We will consider the possibility of application of static code analyzer on the example of OpenMP as the most actively developing technology. The standard OpenMP was developed in the year 1997 as API, aimed at writing sorted multithread applications. First it was based on Fortran language but later included C/C++. The last version of OpenMP is 2.0; it is fully supported by Visual C++ 2005. The standard OpenMP is supported by the platform Xbox 360.
Let us consider two simple examples demonstrating the cases where static analyzers may be helpful, for example, in the process of writing a new code. Let us imagine that a programmer written the following code:
First example:
size_t i;
#pragma omp parallel sections num_threads(2)
{
#pragma omp section
{
for (i = 0; i != arraySize; ++i)
array[i].a = 1;
}
#pragma omp section
{
for (i = 0; i != arraySize; ++i)
array[i].b = 2;
}
}
In this example the error consists in using one variable 'i' for the two simultaneously executed cycles which leads to an emergency program completion. The troubleshooting of this error can be easily realized in a static analyzer with the help of verification that the same variable is used for recording in two parallel sections. Of course such mistake is likely to be detected at the testing stage, but the integration of a static analyzer in the process of development can substantially save time at the expense of preliminary analysis just before the beginning of the testing.
The next example is also very simple, but it can arouse the necessity to spend much time on searching an error. This code leads to calculation of the wrong magnitude of the sum aroused by the absence of OpenMP directive reduction(+: sum).
Second example:
int sum = 0;
#pragma omp parallel num_threads(2)
{
#pragma omp for
for (int i = 0; i < arraySize; ++i)
sum += array[i];
}
_tprintf(_T("sum=%i\n"), sum);
Such constructions of recording in variable 'sum' from two threads is also easily diagnosed by static analyzers and make it possible to substantially facilitate the work on program code verification.
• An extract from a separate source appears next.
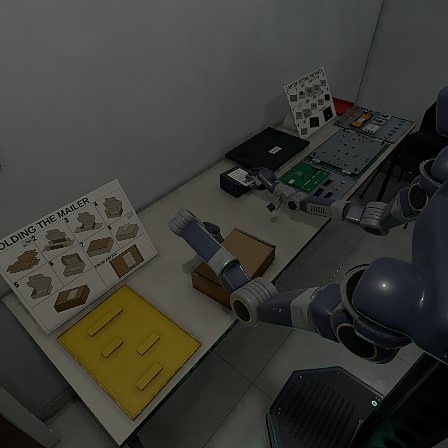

As it was said before, no commercial static analyzers for parallel systems support are represented at the market At the same time, there's no doubt in the necessity of creating such tool, for the existing means of development of parallel programs do not make it possible to solve all the problems. Let us describe one more time what such solution may look like. The developer prepares parallel code and then starts the static analyzer, which informs whether the code is correct or not. In case if the developed code contains errors, then the diagnostic message will make it possible to quickly find and correct it.
We hope that on appearance of the tool of static parallel code analyzer the amount of program errors in the developed systems will reduce.